Die Abhängigkeit von externer Finanzierung macht die Ukraine besonders verwundbar für politische Verzögerungen im eigenen Parlament. Jede verpasste Reform-Deadline bedeutet, dass dringend benötigte Mittel von internationalen Institutionen und Partnerländern nicht fließen. Die Haushaltslage des kriegsgebeutelten Landes ist nach Einschätzung von Experten schlicht verzweifelt.
Selenskyj appelliert direkt ans Parlament
Präsident Wolodymyr Selenskyj hat nun öffentlich Druck auf die ukrainischen Gesetzgeber ausgeübt. „Ich habe eine Liste wichtiger Gesetzesentwürfe, die für die Sicherung der Finanzierung entscheidend sind", erklärte Selenskyj in am Freitag veröffentlichten Äußerungen. Der Präsident machte damit unmissverständlich klar, dass das Parlament schnell handeln muss, um den Zugang zu den internationalen Hilfsgeldern nicht weiter zu gefährden.
Die geforderten Reformen sind vielfältig und betreffen zentrale Bereiche des ukrainischen Staatswesens. Selenskyj nannte konkret folgende Schwerpunkte:
- Stärkung und Reform des Gerichtswesens
- Reform der Verfahren im Energiesektor
- Weitere gesetzgeberische Maßnahmen zur Erfüllung von Kreditgeberbedingungen
Internationale Kreditgeber fordern Reformen als Bedingung
Internationale Geldgeber wie der Internationale Währungsfonds (IWF), die Europäische Union und die Weltbank knüpfen ihre Finanzhilfen traditionell an konkrete Reformfortschritte. Dieses Prinzip der Konditionalität soll sicherstellen, dass die bereitgestellten Mittel nachhaltig eingesetzt werden und das Empfängerland strukturelle Verbesserungen umsetzt. Für die Ukraine bedeutet das: Ohne Gesetzesreformen kein Geld.
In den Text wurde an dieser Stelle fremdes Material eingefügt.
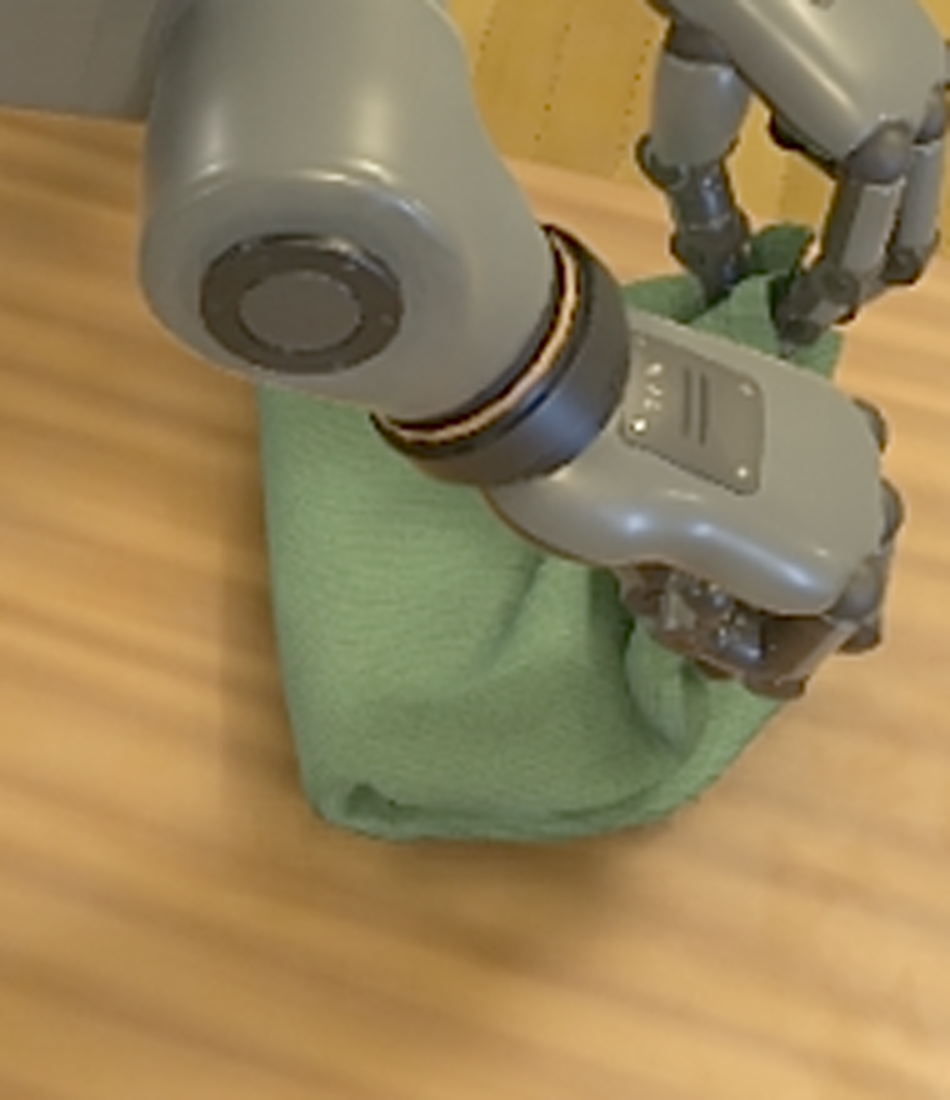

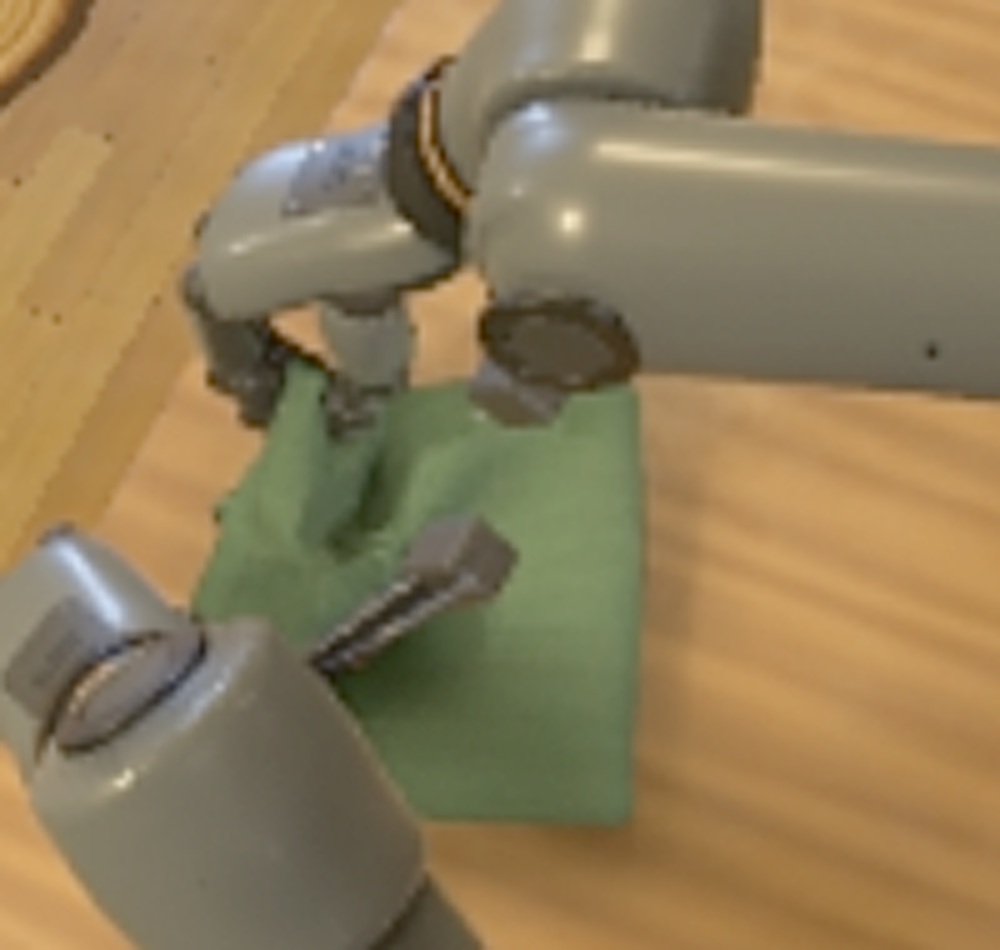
Der Druck ist enorm, denn 52 Milliarden US-Dollar entsprechen einer Summe, die die Ukraine aus eigener Kraft schlicht nicht aufbringen kann. Das Land finanziert seit Beginn des russischen Angriffskriegs im Februar 2022 einen erheblichen Teil seines Staatshaushalts – darunter Militärausgaben, Sozialleistungen und den Wiederaufbau – durch externe Unterstützung. Westliche Partner haben bislang Hunderte Milliarden Dollar an Hilfen zugesagt und teils ausgezahlt.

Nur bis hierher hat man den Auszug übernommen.